О трагическом чувстве жизни у людей и народов - страница 33
Что означает эта досада, которую испытываем мы при мысли, что у нас украли какую-нибудь фразу, мысль или образ, который мы считали своим; почему плагиат вызывает у нас такое негодование? Потому что нас ограбили? Но разве является нашей собственностью то, что мы однажды уже сообщили публике? Мы хотим, чтобы это принадлежало только нам, и нам милее фальшивая монета, хранящая на себе нашу печать, нежели кусок чистого золота, с которого стерты наш лик и наше житие. Чаще всего бывает так, что имя писателя уже не произносится именно тогда, когда он в наибольшей степени проникает в свой народ, щедро отдавая и погружая душу свою в души тех, кто его читает, в то время как его цитировали, пока его слова и мысли, в силу того, что они оказывались в противоречии с общепринятым, нуждались в гарантии его имени. То, что прежде принадлежало только ему, теперь принадлежит всем и живет во всех. Но в нем самом оживают печаль и уныние, и он чувствует себя опустошенным. Он уже не слышит ни аплодисментов, ни безмолвного биения сердец тех, кто продолжает читать его книги. Спросите любого художника, пусть скажет, только искренне, что бы он предпочел: чтобы погибло его произведение, но память о нем сохранилась, или наоборот, и сами увидите, что он вам скажет, если, конечно, будет действительно искренен. Если человек трудится не для того, чтобы жить, и жить помаленьку, он трудится для того, чтобы остаться в живых и жить вечно.
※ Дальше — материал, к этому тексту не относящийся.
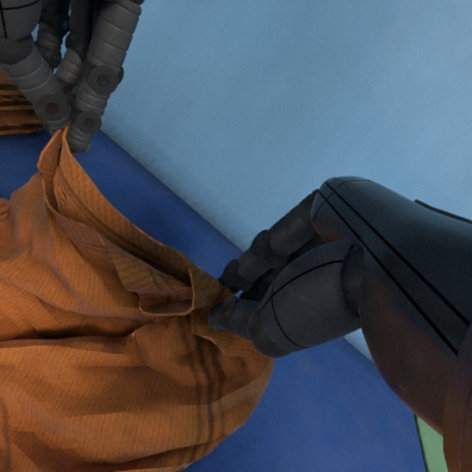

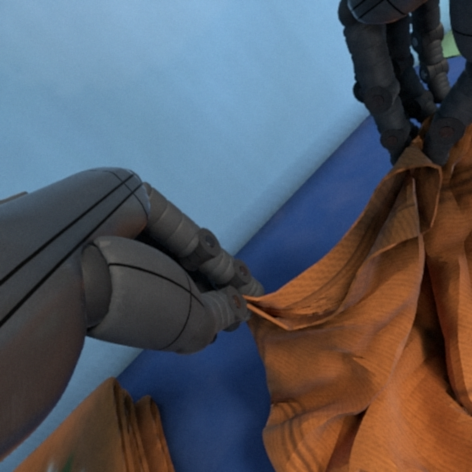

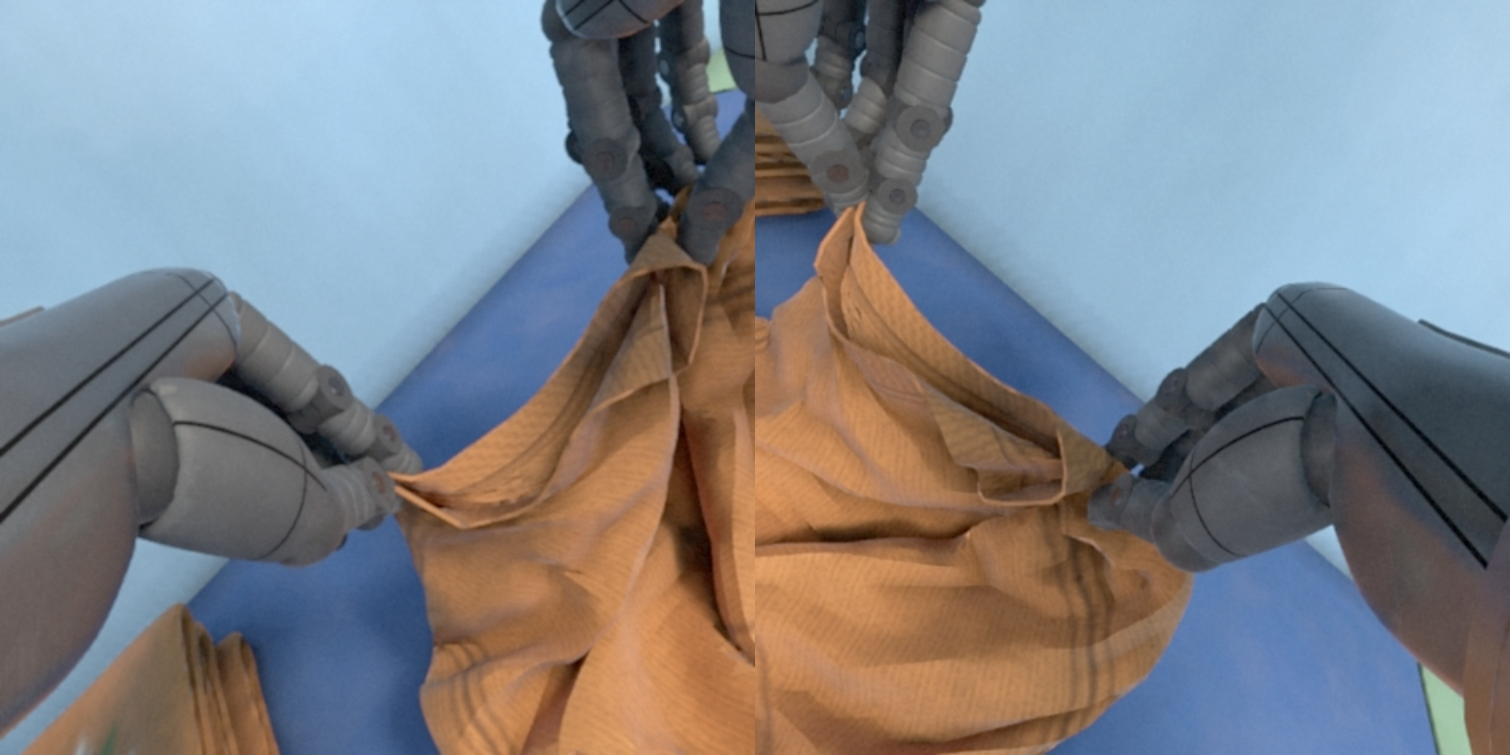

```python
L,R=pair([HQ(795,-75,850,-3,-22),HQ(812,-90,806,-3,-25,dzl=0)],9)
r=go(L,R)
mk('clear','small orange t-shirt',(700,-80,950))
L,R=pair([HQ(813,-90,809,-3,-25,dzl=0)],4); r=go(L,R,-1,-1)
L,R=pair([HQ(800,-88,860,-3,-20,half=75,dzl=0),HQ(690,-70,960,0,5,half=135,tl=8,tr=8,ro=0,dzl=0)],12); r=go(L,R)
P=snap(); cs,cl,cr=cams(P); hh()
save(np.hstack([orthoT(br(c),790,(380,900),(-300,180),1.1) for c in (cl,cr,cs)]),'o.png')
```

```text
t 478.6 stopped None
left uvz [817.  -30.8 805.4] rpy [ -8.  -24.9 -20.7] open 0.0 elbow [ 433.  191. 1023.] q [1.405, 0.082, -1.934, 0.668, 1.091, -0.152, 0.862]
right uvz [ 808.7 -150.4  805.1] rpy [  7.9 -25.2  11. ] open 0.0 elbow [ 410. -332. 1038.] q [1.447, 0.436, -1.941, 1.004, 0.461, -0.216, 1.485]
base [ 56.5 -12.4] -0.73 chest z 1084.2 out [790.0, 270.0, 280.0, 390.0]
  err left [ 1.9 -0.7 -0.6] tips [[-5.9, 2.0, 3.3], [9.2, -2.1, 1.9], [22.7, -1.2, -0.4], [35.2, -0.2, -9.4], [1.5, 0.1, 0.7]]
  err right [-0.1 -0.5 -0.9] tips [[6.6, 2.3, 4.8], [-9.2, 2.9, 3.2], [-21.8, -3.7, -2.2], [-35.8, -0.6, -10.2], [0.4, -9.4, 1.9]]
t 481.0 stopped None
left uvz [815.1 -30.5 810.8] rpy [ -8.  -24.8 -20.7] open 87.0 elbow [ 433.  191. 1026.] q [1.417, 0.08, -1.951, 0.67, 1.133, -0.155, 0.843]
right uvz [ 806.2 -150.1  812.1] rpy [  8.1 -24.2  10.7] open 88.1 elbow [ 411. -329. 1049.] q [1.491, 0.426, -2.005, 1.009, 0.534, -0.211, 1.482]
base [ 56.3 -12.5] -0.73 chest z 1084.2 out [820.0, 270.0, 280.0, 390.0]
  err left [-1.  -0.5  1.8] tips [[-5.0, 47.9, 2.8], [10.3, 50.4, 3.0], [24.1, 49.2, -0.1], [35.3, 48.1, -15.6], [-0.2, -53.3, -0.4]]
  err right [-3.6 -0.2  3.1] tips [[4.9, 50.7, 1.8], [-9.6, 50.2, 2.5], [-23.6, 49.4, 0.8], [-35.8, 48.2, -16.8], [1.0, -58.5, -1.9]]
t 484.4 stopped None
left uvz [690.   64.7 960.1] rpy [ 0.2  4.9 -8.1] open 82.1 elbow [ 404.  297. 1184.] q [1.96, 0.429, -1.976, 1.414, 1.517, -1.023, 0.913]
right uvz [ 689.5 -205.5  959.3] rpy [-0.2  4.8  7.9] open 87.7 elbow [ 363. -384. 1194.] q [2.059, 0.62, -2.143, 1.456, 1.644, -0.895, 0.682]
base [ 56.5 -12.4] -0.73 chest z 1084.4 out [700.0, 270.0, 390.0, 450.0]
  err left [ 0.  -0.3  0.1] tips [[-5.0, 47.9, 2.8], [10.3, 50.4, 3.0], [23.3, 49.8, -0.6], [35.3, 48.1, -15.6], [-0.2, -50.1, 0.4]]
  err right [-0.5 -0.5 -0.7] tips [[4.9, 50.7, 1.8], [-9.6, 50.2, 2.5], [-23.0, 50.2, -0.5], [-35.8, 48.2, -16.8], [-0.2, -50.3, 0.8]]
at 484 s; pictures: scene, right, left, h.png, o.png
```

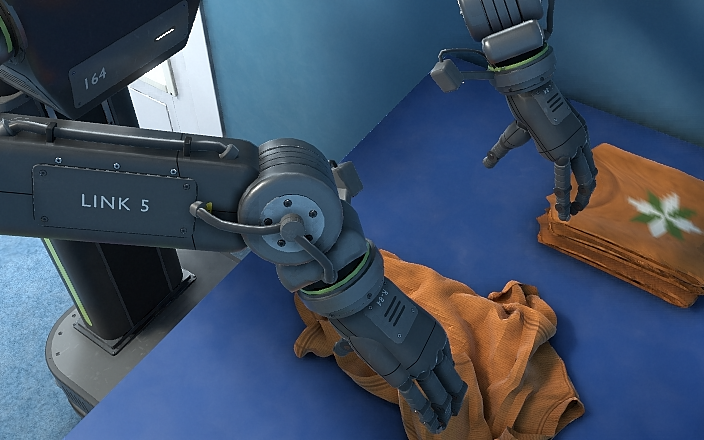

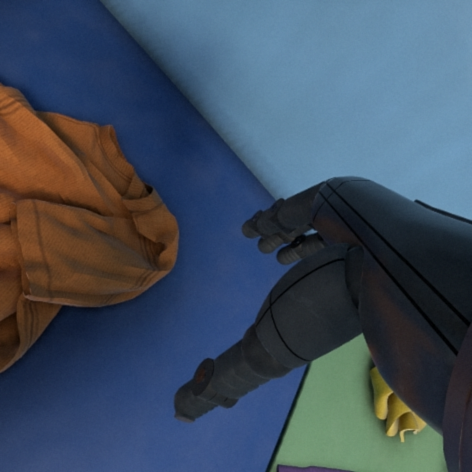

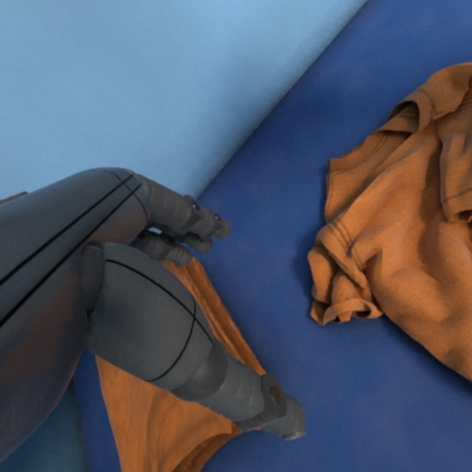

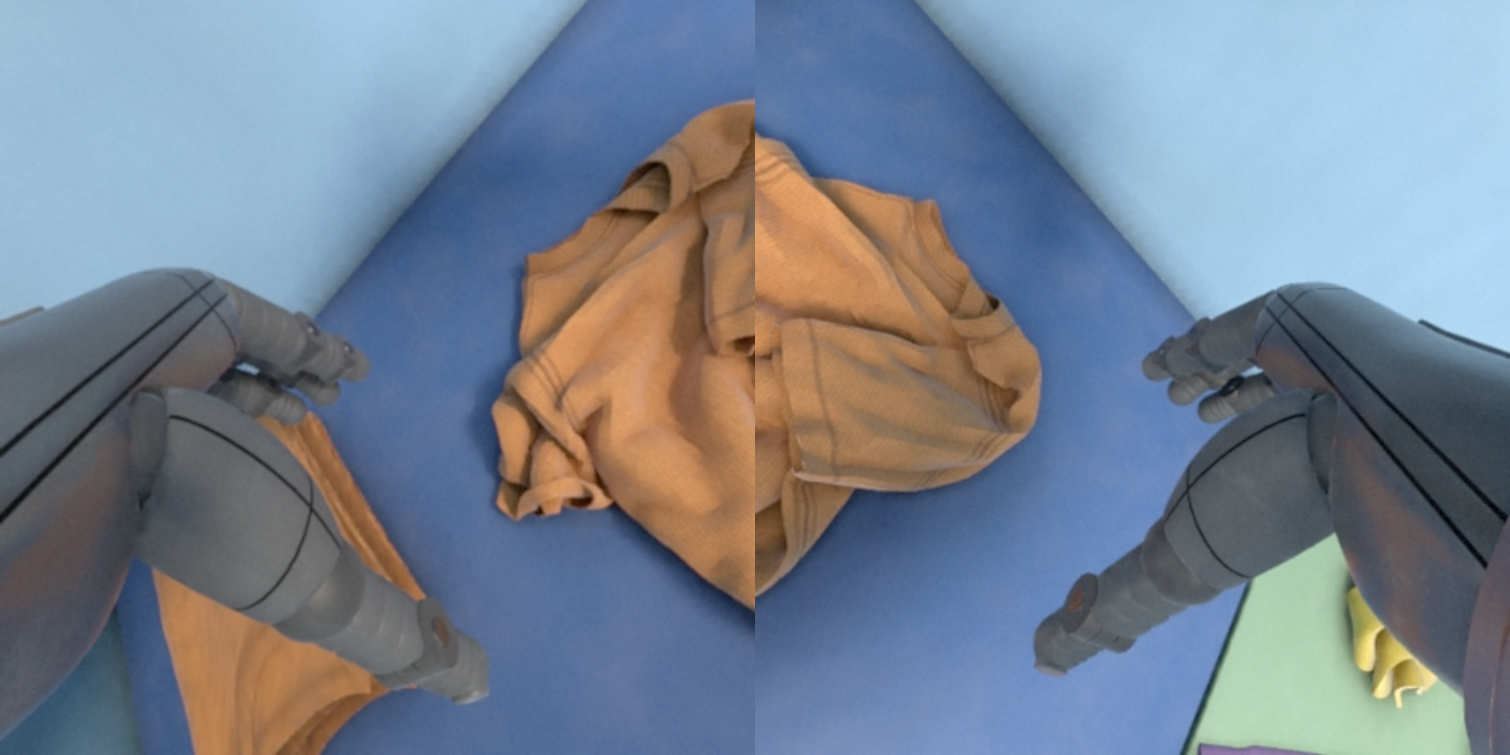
Творчество ради творчества - это игра, а не труд. Игра? Об этом мы поговорим позже.
Страсть, с которой мы стремимся к тому, чтобы память о нас, насколько это возможно, сохранилась вопреки забвению других людей, ужасна. Она порождает зависть, а зависти, согласно библейскому преданию, мы обязаны тем самым преступлением, которое открывает человеческую историю: убийством Авеля его братом Каином. То была не борьба за хлеб насущный, то была борьба за то, чтобы выжить в Боге, в памяти Бога. Зависть в тысячу раз страшнее голода, ибо она есть голод духовный. Если бы так называемая проблема жизни, проблема хлеба насущного, была решена, земля превратилась бы в ад, ибо с новой силой разгорелась бы борьба за бессмертие имени.
Ради имени приносится в жертву не только жизнь, но и счастье. Жизнь - это само собой. «Пусть я умру, да здравствует моя слава! ", - восклицает в Юношеские годы Сида{58} Родриго Ариас, смертельно раненный доном Диего Ордоньес де Лара. Человек в долгу перед своим именем. «Мужайся, Иероним, тебя будут помнить долго; смерть горька, но слава вечна! " - воскликнул Иероним Олгиати, ученик Кола Монтано и примкнувший к Лампугнани и Висконти убийца миланского тирана Галеаччо Сфорца. Найдутся даже такие, кто ради того, чтобы стяжать себе славу, жаждут виселицы, быть может, даже бесчестья: avidus malае famae{59}, как сказал Тацит.
А геростратство, что оно, в сущности, такое, как не жажда бессмертия, - если не настоящего субстанциального бессмертия, то по крайней мере хотя бы призрачного бессмертия имени?
И здесь имеется определенная градация ступеней. Тот, кто пренебрегает аплодисментами толпы сегодня, стремится пережить себя в памяти немногочисленных представителей сменяющих друг друга поколений. «Посмертная слава - удел тех, кто принадлежал к меньшинству», - говорил Гуно{60}. Такой художник стремится продолжить себя скорее во времени, чем в пространстве. Идолы толпы вскоре ниспровергаются самой же толпой, их монумент разбивается у подножия пьедестала и никто на него не глядит, в то время как тот, кто овладеет сердцами немногих избранных, получит более долгое время ревностного культа, по крайней мере лишь в избранном и узком кругу, но зато спасающем его от половодья забвения. Такой художник широту своей славы приносит в жертву ее долговечности; он жаждет скорее, чтобы слава его длилась вечно в каком-нибудь уединенном уголке, чем лишь на миг блеснула в целом мире; ему желаннее быть вечным и наделенным самосознанием атомом, нежели мгновенной вспышкой сознания целой вселенной; бесконечность он приносит в жертву вечности.